Wegen Baufälligkeit: Kiewer Gymnasium „Kyjiwska Rus“ wird geschlossen – Eltern werfen Behörden Verschleppung vor.
Streit um die Schließung des Gymnasiums „Kyjiwska Rus“
Nach Angaben von TSN.ua: In Kiew sorgt die Schließung des Gymnasiums „Kyjiwska Rus“ für erhebliche Spannungen. Der Grund: Das Gebäude gilt als baufällig, was bei den Eltern der Schüler große Besorgnis auslöst. Ein im April 2025 erstelltes Gutachten stufte den 2013 errichteten Bau als einsturzgefährdet ein, doch die Schließung der Bildungseinrichtung erfolgt erst im Jahr 2026. Die Eltern kritisieren, dass die Warnungen der Fachleute über ein ganzes Jahr hinweg ignoriert wurden, was ihnen ernsthafte Sorgen bereitet.

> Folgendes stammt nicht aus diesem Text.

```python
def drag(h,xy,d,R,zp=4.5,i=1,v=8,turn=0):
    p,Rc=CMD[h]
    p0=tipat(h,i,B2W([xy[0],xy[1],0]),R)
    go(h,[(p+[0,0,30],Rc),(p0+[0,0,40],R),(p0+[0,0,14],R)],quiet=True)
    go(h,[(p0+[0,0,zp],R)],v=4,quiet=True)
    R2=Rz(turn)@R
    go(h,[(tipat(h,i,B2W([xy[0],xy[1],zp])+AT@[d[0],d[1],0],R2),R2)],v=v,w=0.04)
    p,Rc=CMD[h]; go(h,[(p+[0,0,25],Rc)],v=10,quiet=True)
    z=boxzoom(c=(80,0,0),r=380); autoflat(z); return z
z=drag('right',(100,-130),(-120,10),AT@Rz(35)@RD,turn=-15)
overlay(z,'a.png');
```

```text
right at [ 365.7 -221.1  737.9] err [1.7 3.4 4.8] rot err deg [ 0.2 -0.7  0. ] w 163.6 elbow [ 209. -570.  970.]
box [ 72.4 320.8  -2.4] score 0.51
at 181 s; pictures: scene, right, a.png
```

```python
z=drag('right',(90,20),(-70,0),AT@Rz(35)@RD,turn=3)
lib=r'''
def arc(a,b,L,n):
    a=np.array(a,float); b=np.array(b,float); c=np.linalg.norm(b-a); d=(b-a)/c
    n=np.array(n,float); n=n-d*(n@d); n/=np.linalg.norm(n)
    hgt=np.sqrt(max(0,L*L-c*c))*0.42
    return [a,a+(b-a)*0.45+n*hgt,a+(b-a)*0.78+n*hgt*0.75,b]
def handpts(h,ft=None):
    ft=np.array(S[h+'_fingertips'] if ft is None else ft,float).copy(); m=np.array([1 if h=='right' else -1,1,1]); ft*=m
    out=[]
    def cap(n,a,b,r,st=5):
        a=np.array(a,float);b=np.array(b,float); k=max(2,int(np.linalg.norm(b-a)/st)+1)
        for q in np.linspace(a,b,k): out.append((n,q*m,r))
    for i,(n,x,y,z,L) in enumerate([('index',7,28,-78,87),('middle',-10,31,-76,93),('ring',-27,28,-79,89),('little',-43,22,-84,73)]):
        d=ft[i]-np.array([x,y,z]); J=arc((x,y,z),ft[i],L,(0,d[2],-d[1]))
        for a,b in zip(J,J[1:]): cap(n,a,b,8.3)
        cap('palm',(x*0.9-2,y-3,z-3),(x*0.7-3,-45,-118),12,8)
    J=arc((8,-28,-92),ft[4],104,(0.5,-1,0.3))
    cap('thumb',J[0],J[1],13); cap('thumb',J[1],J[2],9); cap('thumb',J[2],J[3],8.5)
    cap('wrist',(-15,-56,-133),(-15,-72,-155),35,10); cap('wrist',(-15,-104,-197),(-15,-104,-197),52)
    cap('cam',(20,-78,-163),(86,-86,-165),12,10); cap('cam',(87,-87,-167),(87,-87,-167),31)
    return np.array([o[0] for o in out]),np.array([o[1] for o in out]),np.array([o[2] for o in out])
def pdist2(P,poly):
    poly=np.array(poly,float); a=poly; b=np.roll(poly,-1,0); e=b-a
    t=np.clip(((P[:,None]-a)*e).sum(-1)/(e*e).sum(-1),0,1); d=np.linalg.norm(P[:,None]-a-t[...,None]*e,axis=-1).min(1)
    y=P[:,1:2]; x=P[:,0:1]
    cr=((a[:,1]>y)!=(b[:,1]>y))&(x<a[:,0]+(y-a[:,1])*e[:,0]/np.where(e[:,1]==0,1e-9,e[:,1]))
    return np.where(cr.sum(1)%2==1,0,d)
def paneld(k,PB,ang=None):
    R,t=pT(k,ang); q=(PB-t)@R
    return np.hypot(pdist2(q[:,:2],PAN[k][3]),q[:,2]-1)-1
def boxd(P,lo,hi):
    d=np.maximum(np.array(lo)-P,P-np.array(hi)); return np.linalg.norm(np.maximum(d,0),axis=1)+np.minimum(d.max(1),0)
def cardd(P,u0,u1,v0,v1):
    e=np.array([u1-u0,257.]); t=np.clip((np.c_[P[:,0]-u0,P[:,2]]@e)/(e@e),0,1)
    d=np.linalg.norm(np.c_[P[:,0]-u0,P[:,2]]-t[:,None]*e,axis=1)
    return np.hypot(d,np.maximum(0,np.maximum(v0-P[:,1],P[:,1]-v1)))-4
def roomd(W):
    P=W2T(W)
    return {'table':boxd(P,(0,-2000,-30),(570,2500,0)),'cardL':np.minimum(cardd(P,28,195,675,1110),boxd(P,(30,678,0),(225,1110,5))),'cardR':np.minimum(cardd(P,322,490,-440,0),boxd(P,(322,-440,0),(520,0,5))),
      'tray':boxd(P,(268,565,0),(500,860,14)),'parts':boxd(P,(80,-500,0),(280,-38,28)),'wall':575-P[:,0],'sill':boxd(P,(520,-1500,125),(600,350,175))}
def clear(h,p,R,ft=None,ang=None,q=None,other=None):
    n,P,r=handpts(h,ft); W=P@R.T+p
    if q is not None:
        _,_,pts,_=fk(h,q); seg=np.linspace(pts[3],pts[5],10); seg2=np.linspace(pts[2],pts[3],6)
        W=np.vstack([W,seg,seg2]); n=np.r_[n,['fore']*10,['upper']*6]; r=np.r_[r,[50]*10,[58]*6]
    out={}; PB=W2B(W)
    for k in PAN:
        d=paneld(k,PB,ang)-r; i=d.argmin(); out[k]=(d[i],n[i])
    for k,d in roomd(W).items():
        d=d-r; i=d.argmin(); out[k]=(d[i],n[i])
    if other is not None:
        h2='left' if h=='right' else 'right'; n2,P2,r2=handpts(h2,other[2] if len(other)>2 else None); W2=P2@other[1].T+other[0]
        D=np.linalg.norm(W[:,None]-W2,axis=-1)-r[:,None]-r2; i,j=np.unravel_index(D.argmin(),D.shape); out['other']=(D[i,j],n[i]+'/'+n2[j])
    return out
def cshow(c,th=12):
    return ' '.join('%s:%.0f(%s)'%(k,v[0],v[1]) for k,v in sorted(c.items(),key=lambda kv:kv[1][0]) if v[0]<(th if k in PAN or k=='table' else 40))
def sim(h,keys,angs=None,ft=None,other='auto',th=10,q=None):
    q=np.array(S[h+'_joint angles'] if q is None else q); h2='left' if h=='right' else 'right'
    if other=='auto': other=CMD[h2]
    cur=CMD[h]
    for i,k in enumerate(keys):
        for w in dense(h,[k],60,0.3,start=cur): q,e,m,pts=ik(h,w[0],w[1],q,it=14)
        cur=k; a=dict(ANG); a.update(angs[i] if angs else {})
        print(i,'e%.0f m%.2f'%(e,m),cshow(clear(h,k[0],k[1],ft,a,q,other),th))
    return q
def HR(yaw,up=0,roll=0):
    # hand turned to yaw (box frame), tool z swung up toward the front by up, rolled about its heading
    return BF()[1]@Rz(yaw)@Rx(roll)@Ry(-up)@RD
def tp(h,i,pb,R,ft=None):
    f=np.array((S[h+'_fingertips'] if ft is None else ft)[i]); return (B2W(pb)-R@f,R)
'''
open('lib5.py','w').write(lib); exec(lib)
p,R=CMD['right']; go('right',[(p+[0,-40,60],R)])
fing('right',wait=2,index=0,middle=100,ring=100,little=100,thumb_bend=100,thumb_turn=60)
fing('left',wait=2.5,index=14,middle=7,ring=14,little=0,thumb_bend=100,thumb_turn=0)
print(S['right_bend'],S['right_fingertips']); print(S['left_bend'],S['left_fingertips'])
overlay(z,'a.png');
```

Die Eltern fordern, dass das Schuljahr ab dem 1. September 2026 im Präsenzunterricht beginnen kann – obwohl bereits lange vor der offiziellen Einstufung als baufällig alarmierende Hinweise auf den Zustand des Gymnasiums bekannt waren. Oleksandr Kovtunov, Leiter der Rajonverwaltung Darnyzja, bestätigte, dass die Einrichtung eine kommunale Schule bleibt, und dementierte damit Gerüchte über eine mögliche Privatisierung. Er erklärte zudem:
„Noch in dieser Woche planen wir einen Vor-Ort-Termin im Gebäude des Gymnasiums.“
Am 27. Februar 2026 wandte sich die Rajonverwaltung Darnyzja an die Kommission für technisch-ökologische Sicherheit und Notfallsituationen (ТЕБ та НС) mit der Bitte, den technischen Zustand des Gebäudes zu prüfen. In der Sitzung dieser Kommission am 18. März 2026 wurde beschlossen, die Nutzung des Gebäudes vorübergehend zu untersagen, was bei den Eltern eine neue Welle der Empörung auslöste. Olha, Mutter eines Schülers, äußerte sich dazu:
„Das wirkt wie eine Manipulation, um dieses Argument im entscheidenden Moment zu nutzen.“
Errichtet wurde das Gymnasium von der Privataktiengesellschaft „HK Kyjiwmisjkbud“. Laut einem Beschluss des Kiewer Stadtrats vom 2. Dezember 2010 ist die Schule als kommunales Eigentum eingestuft. Die Eltern betonen die Dringlichkeit eines behördlichen Eingreifens, da die Situation um das Gebäude ernsthafte Befürchtungen weckt. Jewhenija Spyssowska, eine Elternvertreterin, stellte klar:
„Die Gerüchte, dass die Bildungseinrichtung privatisiert wird, entsprechen nicht der Wahrheit.“
Der Fall des Gymnasiums „Kyjiwska Rus“ verdeutlicht, wie wichtig es ist, auf Expertenurteile zeitnah zu reagieren und den Zustand von Schulen konsequent zu überwachen. Die Eltern hoffen auf eine schnelle Lösung und darauf, das Schuljahr unter sicheren Bedingungen beginnen zu können.
Dieser Konflikt zeigt exemplarisch die Herausforderungen, vor denen Bildungseinrichtungen in der Ukraine stehen – insbesondere in den Bereichen Sicherheit und Verwaltungsentscheidungen. Er unterstreicht die Notwendigkeit von Transparenz im Zusammenspiel zwischen Eltern, Schulleitung und staatlichen Stellen, denn ein rechtzeitiges Handeln könnte schwerwiegende Folgen für die Schüler und ihre Familien verhindern.